She turned away, cradling the amulet in the palm of her hand. The depths within seemed to move, shifting in the moonlight and shadow as though it held its own interior light.

She pushed vitæ into the amber. And to her surprise, it responded. It sent a wave of vitæ back, more than she’d put in it initially. A wave of warm light filled her.

She gasped. “How is that possible?”

“Haven’t the slightest. It seems to be some kind of floromantic battery. Reach into it again, then pull the vitæ out. I assure you, you’ll find plenty.”

Elswyth turned the amulet over in her hands, searching for some kind of trick, some contraption hidden within. But there was only the stone. She paused and then reached into the stone again—only this time she pulled the vitæ out.

A steady stream of it washed through her, filling her veins with light.
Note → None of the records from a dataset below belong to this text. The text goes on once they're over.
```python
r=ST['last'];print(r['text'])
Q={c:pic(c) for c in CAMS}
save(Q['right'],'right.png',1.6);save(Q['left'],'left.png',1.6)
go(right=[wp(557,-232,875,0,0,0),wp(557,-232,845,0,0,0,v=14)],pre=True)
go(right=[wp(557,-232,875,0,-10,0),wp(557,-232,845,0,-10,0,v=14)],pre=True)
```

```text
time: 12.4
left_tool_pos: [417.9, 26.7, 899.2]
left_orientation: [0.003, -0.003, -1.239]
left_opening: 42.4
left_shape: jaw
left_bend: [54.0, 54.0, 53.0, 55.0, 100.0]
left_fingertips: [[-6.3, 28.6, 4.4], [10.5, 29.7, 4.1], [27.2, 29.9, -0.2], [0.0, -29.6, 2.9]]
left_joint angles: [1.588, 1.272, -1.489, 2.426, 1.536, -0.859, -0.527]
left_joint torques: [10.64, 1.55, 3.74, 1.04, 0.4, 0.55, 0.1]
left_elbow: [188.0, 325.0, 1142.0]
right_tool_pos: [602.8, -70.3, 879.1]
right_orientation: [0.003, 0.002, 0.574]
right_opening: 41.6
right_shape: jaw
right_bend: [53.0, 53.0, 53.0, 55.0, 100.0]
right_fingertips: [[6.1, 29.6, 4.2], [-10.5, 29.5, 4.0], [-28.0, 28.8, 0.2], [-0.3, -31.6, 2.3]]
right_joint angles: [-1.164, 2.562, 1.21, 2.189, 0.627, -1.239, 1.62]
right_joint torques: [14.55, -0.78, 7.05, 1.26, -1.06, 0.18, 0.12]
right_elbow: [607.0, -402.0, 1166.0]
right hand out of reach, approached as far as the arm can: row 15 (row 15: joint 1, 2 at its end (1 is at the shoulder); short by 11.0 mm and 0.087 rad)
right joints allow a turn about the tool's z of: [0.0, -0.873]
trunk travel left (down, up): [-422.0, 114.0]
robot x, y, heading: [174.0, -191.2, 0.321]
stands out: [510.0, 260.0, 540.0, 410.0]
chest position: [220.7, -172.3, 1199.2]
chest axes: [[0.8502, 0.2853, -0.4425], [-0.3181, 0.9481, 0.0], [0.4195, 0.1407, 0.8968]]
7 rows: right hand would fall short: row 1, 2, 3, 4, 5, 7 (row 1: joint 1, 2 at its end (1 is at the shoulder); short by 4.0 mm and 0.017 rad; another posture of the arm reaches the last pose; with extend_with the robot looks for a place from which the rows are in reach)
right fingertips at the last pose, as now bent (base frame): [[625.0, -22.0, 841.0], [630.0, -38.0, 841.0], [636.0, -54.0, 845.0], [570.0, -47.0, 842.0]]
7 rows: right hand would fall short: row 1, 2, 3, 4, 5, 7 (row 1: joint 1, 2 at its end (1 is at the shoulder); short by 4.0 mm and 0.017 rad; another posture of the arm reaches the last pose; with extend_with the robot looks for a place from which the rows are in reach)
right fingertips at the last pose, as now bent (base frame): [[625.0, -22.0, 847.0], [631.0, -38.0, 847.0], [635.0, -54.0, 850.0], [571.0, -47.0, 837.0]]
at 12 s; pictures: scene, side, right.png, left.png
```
Her fatigue lessened and her mind cleared—the consequences from all the night’s floromancy vanishing in an instant.

“It’s marvelous,” Elswyth said, “and you said this is… Sumerian. How old does that make it?”

Silas considered. “If my estimates are correct, and it is indeed from the Uruk period, that amulet is perhaps five thousand years old.”

Elswyth blinked. “And the vitæ was inside the stone when you found it?”

Silas nodded.

“You mean to tell me that this vitæ is fivethousandyears old?”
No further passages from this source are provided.